Abstract
To determine if individual LGN cells are sensitive enough to account for cat dim-light vision, the contrast sensitivity of single cells and behavioral contrast sensitivity were measured at adaptation levels from the lowest scotopic to the mid-mesopic. Cats were trained to fixate a centrally-presented laser spot, to make saccades to Gabor functions appearing 8 deg to the right or left, and to ignore patches of uniform sine gratings. Temporal frequency was 4 Hz for both Gabor functions (SD = 1.5 deg) and extended sine gratings (15×15 deg), and both were upward drifting. Behavioral contrast sensitivity was determined with a staircase procedure, and psychometric functions derived for 0, 1/8, 1/4, 1/2, 1, 2 and 4 cyc/deg at adaptation levels spanning 8 log units above absolute luminance threshold. Single cells were isolated at mesopic levels, and characterized as X or Y with counterphasing gratings. The cats were dark adapted, and spikes evoked by drifting sine gratings of spatial frequency 1/8, 2 and 4 cyc/deg were recorded at increasing levels of adaptation. Signal detection theory was used to estimate thresholds from the mean firing rate (F0) and first harmonic (F1). We find that the most sensitive LGN cells can account for the observed behavior under all conditions tested - i.e., there is no need to invoke post-thalamic averaging across a large population of cells at these adaptation levels or spatial frequencies.

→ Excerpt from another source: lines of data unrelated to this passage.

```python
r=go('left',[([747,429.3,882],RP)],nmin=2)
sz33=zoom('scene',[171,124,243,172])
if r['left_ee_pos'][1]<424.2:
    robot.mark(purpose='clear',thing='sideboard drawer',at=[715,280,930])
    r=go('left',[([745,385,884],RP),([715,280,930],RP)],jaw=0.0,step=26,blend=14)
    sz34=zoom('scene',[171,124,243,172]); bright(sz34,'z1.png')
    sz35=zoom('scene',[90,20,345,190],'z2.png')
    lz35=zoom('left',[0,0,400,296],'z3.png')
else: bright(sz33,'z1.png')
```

For F1 responses, behavioral sensitivity for 1/8 cyc/deg closely matched the most sensitive Y cells, whereas for 2 cyc/deg, the most sensitive X cells were as sensitive as the cat. For 1/8 cyc/deg in the scotopic range, Y cells were approximately 1 log unit more sensitive than X cells over a wide range of contrasts. Cats performed above chance at 4 cyc/deg, with contrast thresholds of about 75% for luminance levels above 1 cat troland. Surprisingly, this behavior appears to be supported not by X cells, but by the F0 response of Y cells. Supported by NIH EY02695.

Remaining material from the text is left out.